RNA editing is an important post-transcriptional regulation in plastids. Although some regulators have been identified in the RNA editing process in plastids [53], there are still regulators that are specifically required at some RNA editing sites in the plastids that have not yet been identified. In this study, we identified and characterized the role of OTP970 encoding a PLS-DYW subfamily of PPR proteins in RNA editing at the ndhB-C149 site that has not been identified in Arabidopsis plastids.

The chloroplast NDH complex is divided into four subcomplexes, including the membrane, lumen, and stroma-exposed A and B subcomplexes, based on the characterization of the eubacterial NDH complex and Arabidopsis mutants lacking NDH subunits [54]. The membrane subcomplex contains seven plastid-encoded subunits (NdhA–NdhG), whereas the stroma-exposed A subcomplex includes four plastid-encoded subunits (NdhH–NdhK) and four nuclear-encoded subunits (NdhM–NdhO) [54]. The activity and stability of the NDH complex and its ability to form a supercomplex with PSI are impaired in mutants lacking the proteins required for the assembly of the stroma-exposed subcomplexes [55,56].

The C-to-U editing of the ndh transcripts alters the amino acid sequence of the encoded subunit proteins at certain sites; thus, the functional importance of amino acids varies with site changes.
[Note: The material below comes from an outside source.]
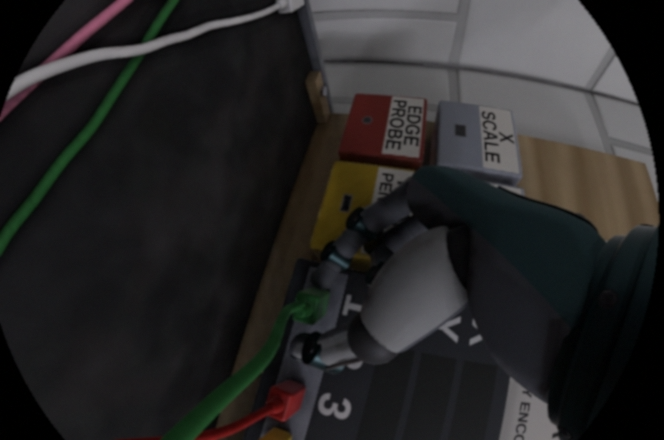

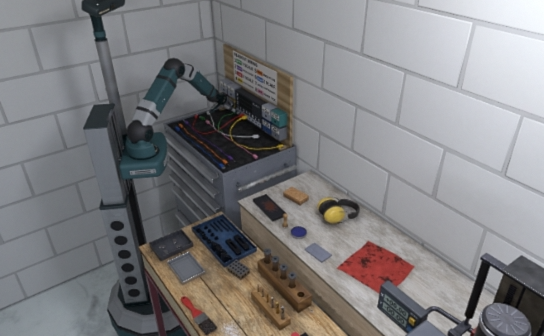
For example, defects in RNA editing at the ndhB-C746 and ndhD-C887 sites in crr22, ndhB-C467, and ndhD-C878 sites in crr28 and at the ndhD-C383 site in crr21 can impair NDH activity [21,35]; however, these alterations do not affect the stability of the NDH complex. In this study, we also observed that the otp970 mutant was defective in RNA editing at ndhB-C149; nevertheless, NDH activity and stability of the NDH complex were unaffected compared to in the wild type (Figure 4). This is similar to the otp82 mutant, in which the RNA editing defects at the ndhB-C836 and ndhG-C50 sites did not affect NDH function [23].
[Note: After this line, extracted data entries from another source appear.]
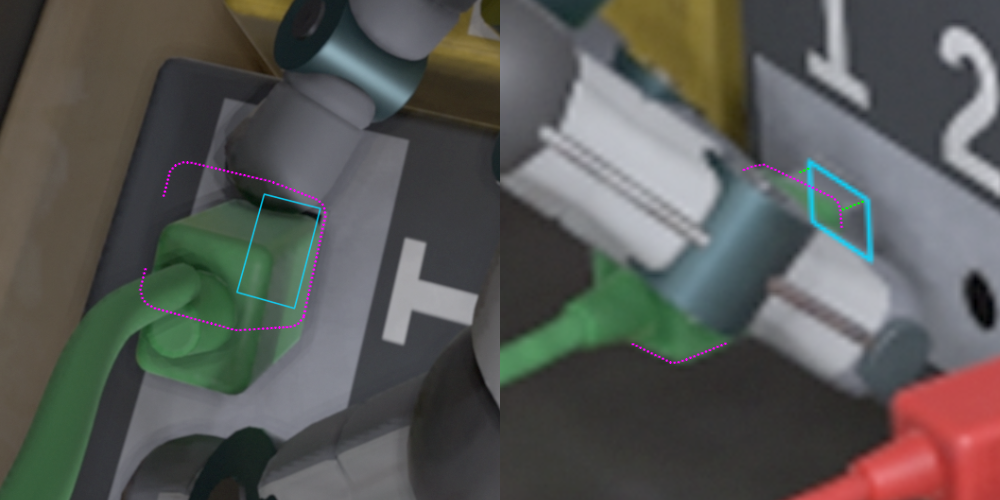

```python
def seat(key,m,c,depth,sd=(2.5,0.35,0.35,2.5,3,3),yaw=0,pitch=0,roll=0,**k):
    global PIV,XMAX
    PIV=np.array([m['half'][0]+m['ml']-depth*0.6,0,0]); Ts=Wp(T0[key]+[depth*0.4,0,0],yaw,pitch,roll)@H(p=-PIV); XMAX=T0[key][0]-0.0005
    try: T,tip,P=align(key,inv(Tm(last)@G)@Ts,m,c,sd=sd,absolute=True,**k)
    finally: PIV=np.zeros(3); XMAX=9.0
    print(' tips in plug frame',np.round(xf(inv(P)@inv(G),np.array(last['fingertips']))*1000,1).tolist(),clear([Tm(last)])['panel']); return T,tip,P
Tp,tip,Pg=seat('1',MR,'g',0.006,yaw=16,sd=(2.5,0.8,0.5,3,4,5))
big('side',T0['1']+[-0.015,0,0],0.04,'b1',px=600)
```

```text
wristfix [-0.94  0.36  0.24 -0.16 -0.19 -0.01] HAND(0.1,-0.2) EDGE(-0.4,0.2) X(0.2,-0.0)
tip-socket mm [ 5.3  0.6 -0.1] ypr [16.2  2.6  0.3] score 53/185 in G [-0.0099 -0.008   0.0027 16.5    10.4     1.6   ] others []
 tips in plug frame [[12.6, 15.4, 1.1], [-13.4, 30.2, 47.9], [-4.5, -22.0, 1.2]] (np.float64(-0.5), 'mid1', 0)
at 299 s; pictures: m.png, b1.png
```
NDH-dependent CET plays a crucial role in response to various stresses. For example, tobacco mutant NDH complex defects show no differences in photosynthetic activity when compared to wild-type [43,57]. However, NDH-defective mutants are sensitive to various stress, such as high light intensity [58], low humidity [57], drought [59], and high/low temperature [60,61], indicating that the NDH complex protects the photosynthetic activity in the chloroplasts from oxidative stress. Thus, these editing sites that do not affect NDH function under normal conditions but probably play important roles under certain stress conditions, or mediate NDH function maintenance during certain evolutionary periods.
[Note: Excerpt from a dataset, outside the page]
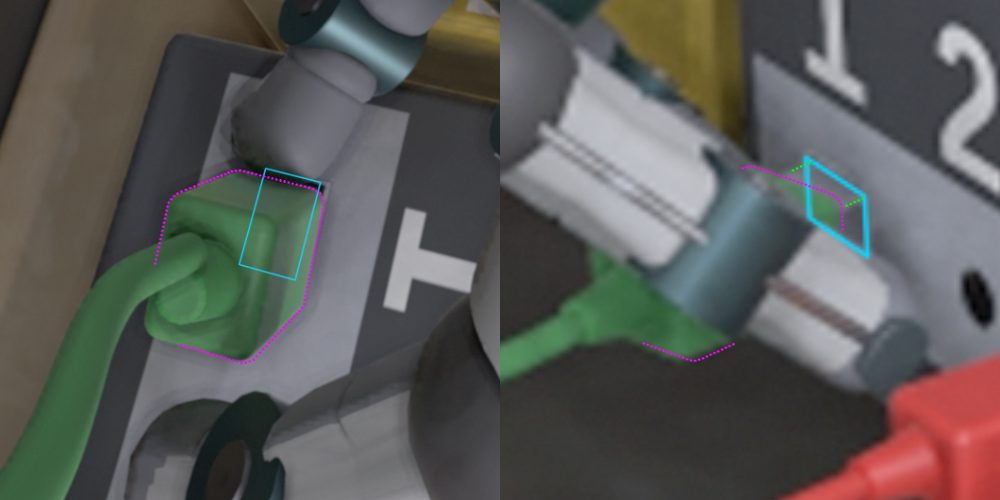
Previous studies have shown that RNA editing at individual sites occurs in some but not all species [62]. Additionally, the extent at which RNA editing occurs at the same site varies across different developmental stages and/or among different tissues [51,52]. In this study, our results showed that the degree of C-to-U editing at the ndhB-C149 site was 100% in the stem, rosette, flower, and silique tissues, but only ~10% in the root sample (Figure 5). Notably, the ndhB-149 in the stem is fully edited, but the expression patterns indicated that OTP970 was expressed at very low levels in stems (Figure 3A), implying that differences in editing rates among these tissues probably resulted from both the expression and binding activity of their corresponding trans-acting factors.

5. Conclusions

In this paper, we identified OTP970, a gene encoding the PLS-type PPR protein, which is required for RNA editing in plastids. The sequencing results of RT-PCR products showed that otp970 mutant was impaired in RNA editing at the ndhB-C149 site. RIP analysis demonstrated that OTP970 was associated with ndhB-C149 site. Furthermore, we discovered that the DYW domain of OTP970 is required for RNA editing at the ndhB-C149 site. These findings increased our understanding of the mechanism in plastid RNA editing.